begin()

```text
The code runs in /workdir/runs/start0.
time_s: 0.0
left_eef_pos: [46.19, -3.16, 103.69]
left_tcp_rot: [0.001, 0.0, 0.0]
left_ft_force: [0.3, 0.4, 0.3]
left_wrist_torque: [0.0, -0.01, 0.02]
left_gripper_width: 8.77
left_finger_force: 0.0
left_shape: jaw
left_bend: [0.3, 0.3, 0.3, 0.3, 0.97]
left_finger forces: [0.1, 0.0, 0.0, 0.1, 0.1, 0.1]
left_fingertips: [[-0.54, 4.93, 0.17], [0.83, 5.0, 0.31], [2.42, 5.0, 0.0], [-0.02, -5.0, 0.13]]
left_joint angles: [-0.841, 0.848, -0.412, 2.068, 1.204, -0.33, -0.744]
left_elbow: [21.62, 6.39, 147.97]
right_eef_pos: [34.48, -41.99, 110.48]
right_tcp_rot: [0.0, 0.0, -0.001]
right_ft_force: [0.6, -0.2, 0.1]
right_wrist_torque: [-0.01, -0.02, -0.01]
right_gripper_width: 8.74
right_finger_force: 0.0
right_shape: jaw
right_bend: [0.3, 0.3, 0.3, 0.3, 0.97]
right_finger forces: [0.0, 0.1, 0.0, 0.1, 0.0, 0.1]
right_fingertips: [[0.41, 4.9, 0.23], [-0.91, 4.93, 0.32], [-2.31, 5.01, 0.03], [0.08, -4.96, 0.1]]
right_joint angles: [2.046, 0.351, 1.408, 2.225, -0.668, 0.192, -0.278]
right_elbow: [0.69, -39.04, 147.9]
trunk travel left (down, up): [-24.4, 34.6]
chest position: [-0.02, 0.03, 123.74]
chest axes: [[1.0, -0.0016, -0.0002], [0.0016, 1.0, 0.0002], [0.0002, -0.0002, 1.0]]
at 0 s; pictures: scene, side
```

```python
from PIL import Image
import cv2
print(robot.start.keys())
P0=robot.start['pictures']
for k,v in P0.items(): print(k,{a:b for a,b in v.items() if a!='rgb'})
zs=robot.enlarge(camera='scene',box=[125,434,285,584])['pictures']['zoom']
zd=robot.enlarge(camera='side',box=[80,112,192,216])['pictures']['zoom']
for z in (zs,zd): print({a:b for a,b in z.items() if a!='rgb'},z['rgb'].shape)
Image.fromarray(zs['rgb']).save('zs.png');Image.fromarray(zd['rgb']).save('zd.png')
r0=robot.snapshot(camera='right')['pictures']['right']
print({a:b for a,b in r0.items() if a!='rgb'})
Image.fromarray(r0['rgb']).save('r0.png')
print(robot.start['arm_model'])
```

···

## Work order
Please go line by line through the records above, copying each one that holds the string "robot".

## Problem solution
print(robot.start.keys())
P0=robot.start['pictures']
zs=robot.enlarge(camera='scene',box=[125,434,285,584])['pictures']['zoom']
zd=robot.enlarge(camera='side',box=[80,112,192,216])['pictures']['zoom']
r0=robot.snapshot(camera='right')['pictures']['right']
print(robot.start['arm_model'])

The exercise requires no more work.